2014 film by Ken Loach

Jimmy's Hall is a 2014 drama film directed by Ken Loach. The film tells the story of the deportation to the United States in 1933 of Irish Communist Jimmy Gralton, who led the Revolutionary Workers' Group, a precursor of the Communist Party of Ireland, in County Leitrim. It stars Irish actor Barry Ward, along with Simone Kirby, Jim Norton and Denise Gough. The title refers to a rural dance hall built by Gralton in his home town Effrinagh.

It was selected to compete for the Palme d'Or in the main competition section at the 2014 Cannes Film Festival.

==Plot==
In 1932, after ten years of living in the United States, Jimmy Gralton returns to his home in native Ireland to help his mother run the family farm.

A new government is in power ten years after the end of the Irish Civil War, an act which leads to Jimmy reestablishing a community centre for young people to dance, study or talk, drawing on his experience with jazz music during his time in the US. The hall becomes popular, which arouses opposition in the town, particularly the Church in the form of Father Sheridan, who denounces the music and dancing at the hall as lewd and licentious.
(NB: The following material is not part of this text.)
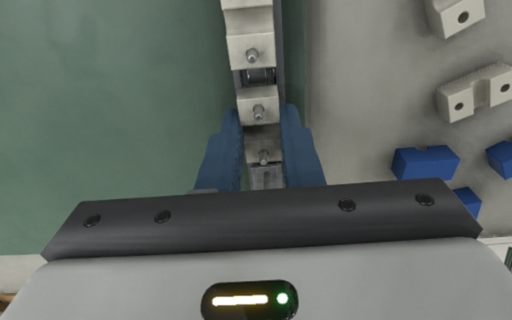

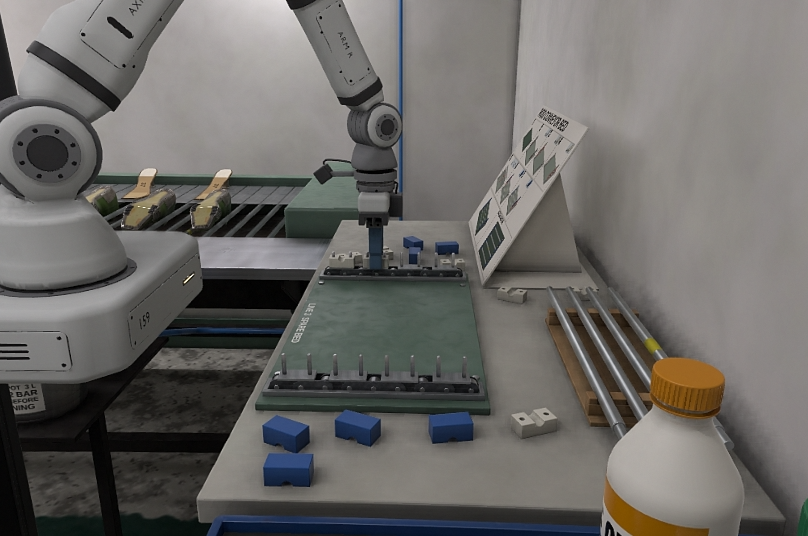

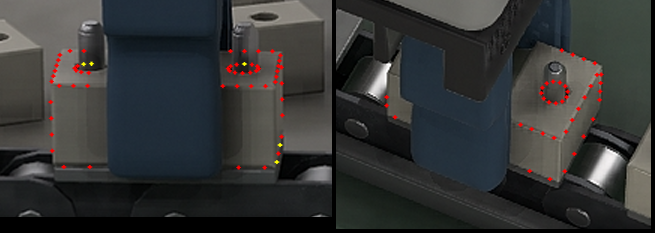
Jimmy and his mother, with whom he is living and who is also sympathetic to Communism, attempt to prevent an eviction of a family who are displaced from their home. Jimmy's activism brings him to the attention of the Gardaí. This starts a chain of events which ends in Jimmy's deportation from Ireland for sedition. As he holds an American passport, he is exiled back to States. During a rally protesting his expulsion, Jimmy's mother decries the lack of a fair trial. Gralton was the first and only Irish person in history to ever be deported from Ireland.

==Critical response==

Jimmy's Hall garnered generally positive critical reception. Review aggregation website Rotten Tomatoes gives the film a score of 76% from 104 reviews. The site's consensus states: "Benefiting from a talented cast and sensitive work from director Ken Loach, Jimmy's Hall offers period drama rich with relevant sociopolitical themes." Metacritic gave the film a weighted average score of 63 out of 100, based on reviews from 24 critics, indicating "generally favorable reviews".

Scott Foundas of Variety called it: "A minor-key but eminently enjoyable work by a master craftsman."

==Musical==

In 2017, Dublin′s Abbey Theatre presented a musical adaptation of the film. It returned to the Abbey in 2018 and toured nationwide.